Selon NetMarketShare, le navigateur Web de Google dispose à ce jour d’une part de marché de près de 28 %, contre plus de 53 % pour Internet Explorer. Mais en septembre 2014, Chrome n’était qu’à 21,1 %, contre plus de 58 % pour le navigateur de Microsoft.

Le choix de Google pourrait donc bien avoir un impact concret sur la publicité en ligne. D’autant plus que la prochaine version de Safari, le navigateur Web d’OS X, attendue pour l’automne, ne fait non plus de cadeaux à Flash : elle laissera à l’utilisateur le choix de le bloquer ou non, site Web par site Web. De son côté, Safari représente un peu plus de 5 % de parts de marché.

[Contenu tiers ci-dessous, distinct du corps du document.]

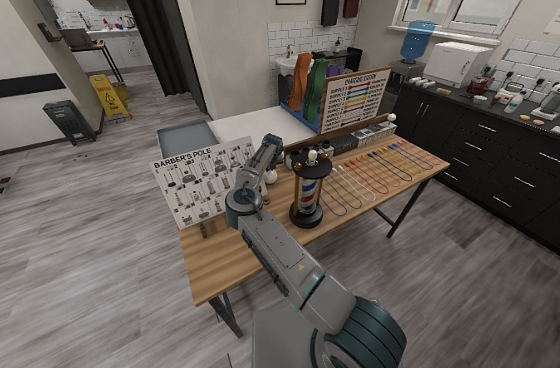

Voilà de quoi renforcer, si nécessaire, les voix qui plaident en faveur de la disparition de Flash. Celles-ci s’étaient faites entendre, mi-juillet, à l’occasion de la divulgation d’exploits inédits utilisés par Hacking Team. Alex Stamos, RSSI de Facebook, avait alors ouvertement appelé à l’abandon de Flash. Mozilla et Google avaient de leur côté pris l’initiative de bloquer complètement toute version de Flash antérieure à celle distribuée par Adobe ce mardi 14 juillet, en réaction à ces divulgations.